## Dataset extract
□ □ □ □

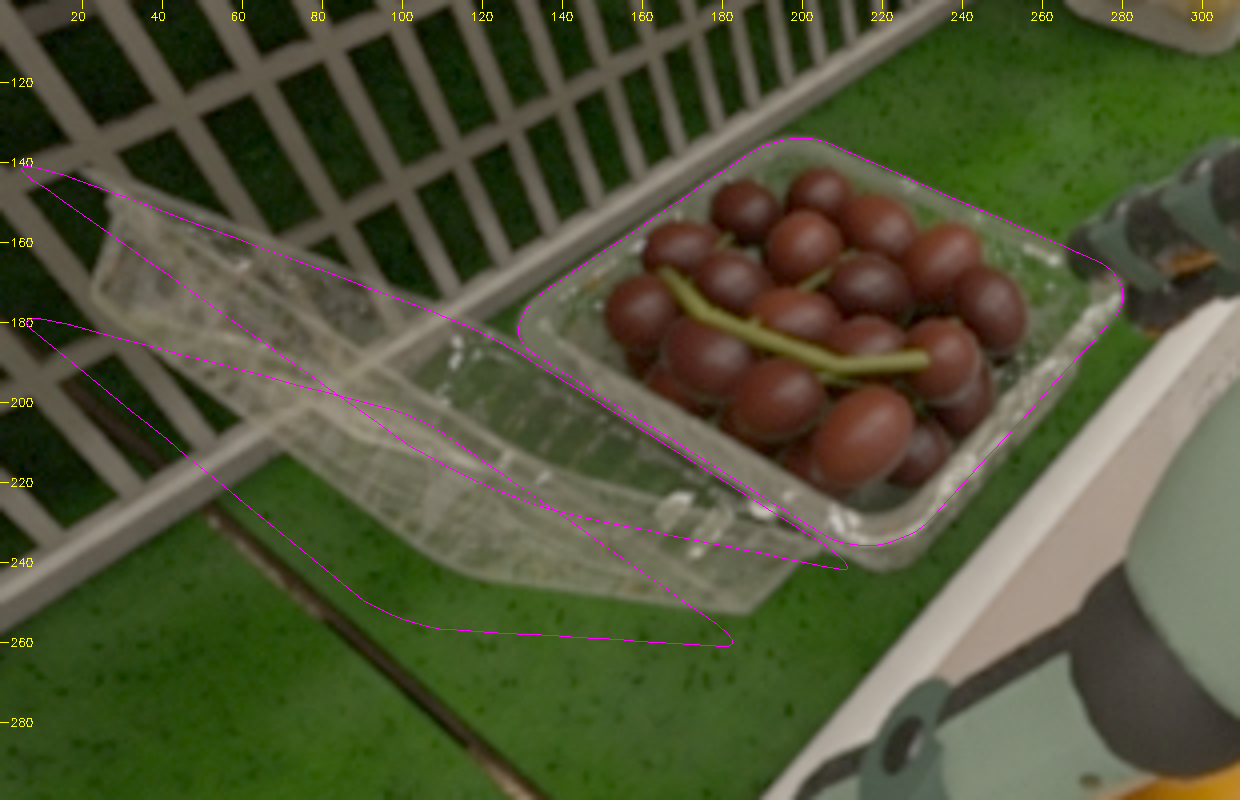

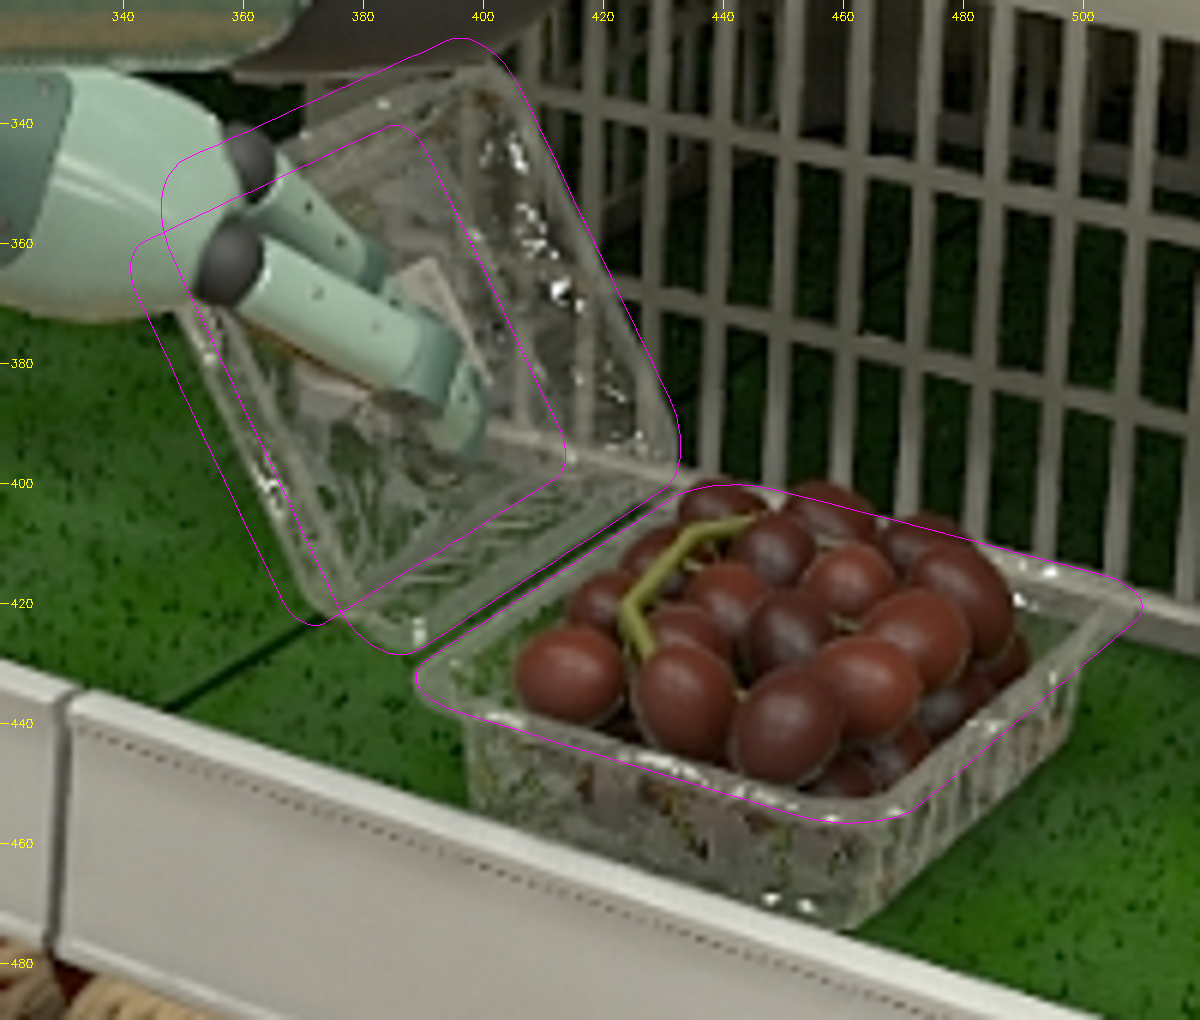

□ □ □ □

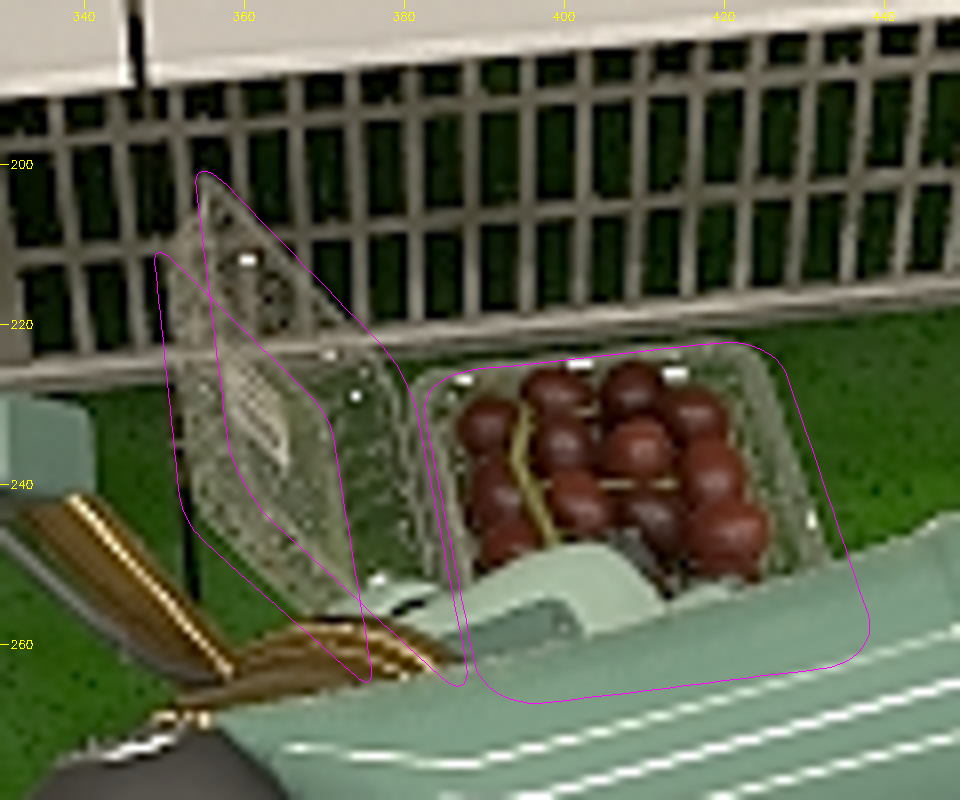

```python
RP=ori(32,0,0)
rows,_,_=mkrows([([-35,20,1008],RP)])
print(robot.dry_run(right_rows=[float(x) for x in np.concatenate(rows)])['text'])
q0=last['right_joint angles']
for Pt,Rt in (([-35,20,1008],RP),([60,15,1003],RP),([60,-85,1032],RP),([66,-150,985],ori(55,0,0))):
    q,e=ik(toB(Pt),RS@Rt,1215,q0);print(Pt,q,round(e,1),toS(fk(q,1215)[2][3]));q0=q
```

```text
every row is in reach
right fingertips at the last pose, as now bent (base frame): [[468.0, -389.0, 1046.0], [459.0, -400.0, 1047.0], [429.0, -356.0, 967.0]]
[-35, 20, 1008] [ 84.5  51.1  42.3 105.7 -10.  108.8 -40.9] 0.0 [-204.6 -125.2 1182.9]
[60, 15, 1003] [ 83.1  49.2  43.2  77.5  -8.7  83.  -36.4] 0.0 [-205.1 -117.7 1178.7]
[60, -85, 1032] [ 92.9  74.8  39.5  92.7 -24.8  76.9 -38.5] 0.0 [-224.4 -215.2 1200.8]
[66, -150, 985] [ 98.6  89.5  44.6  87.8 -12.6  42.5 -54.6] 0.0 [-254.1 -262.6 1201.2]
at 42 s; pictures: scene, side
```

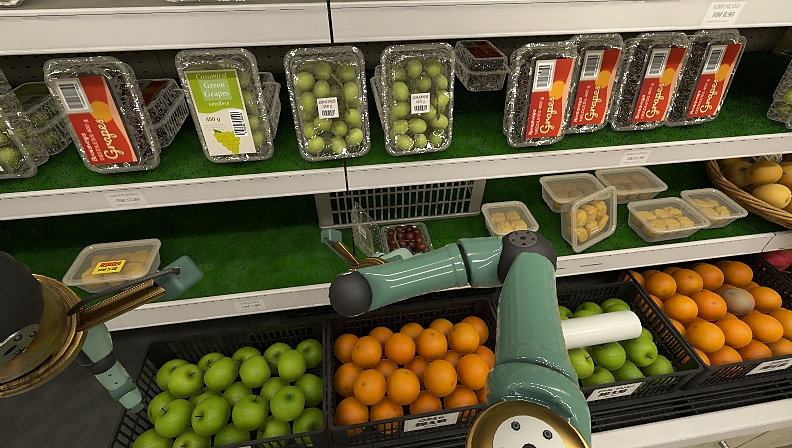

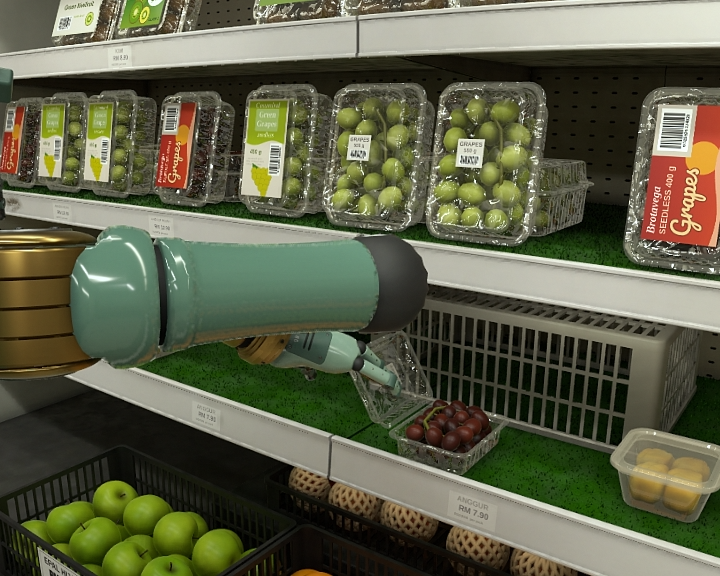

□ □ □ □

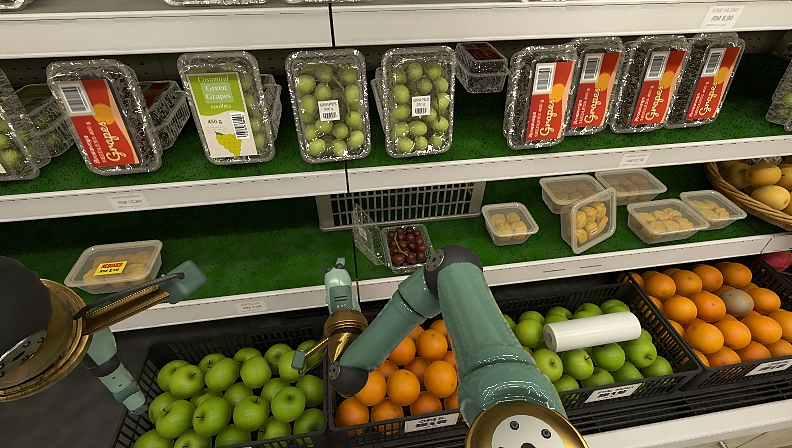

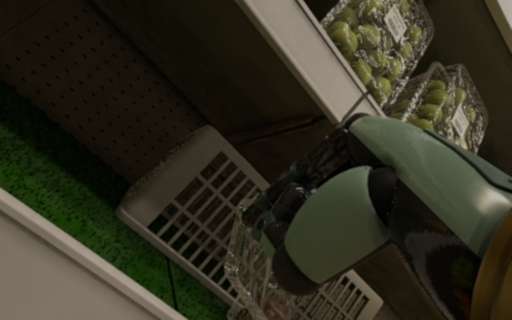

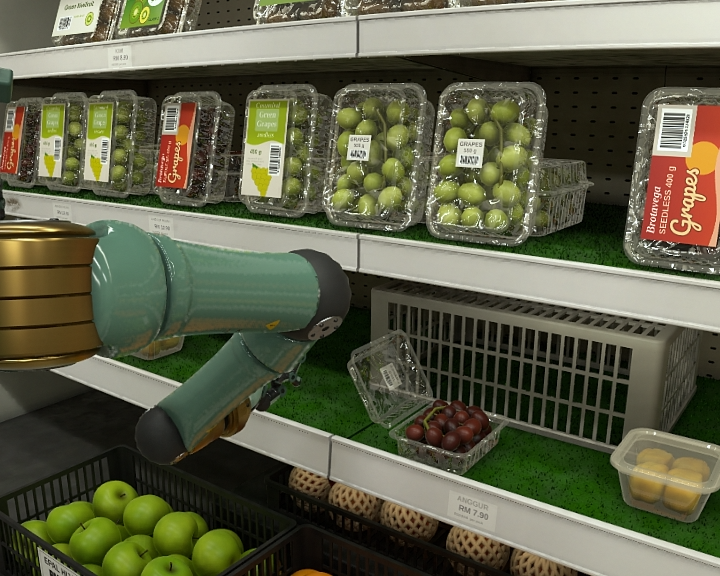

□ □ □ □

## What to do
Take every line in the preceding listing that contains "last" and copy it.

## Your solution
q0=last['right_joint angles']
right fingertips at the last pose, as now bent (base frame): [[468.0, -389.0, 1046.0], [459.0, -400.0, 1047.0], [429.0, -356.0, 967.0]]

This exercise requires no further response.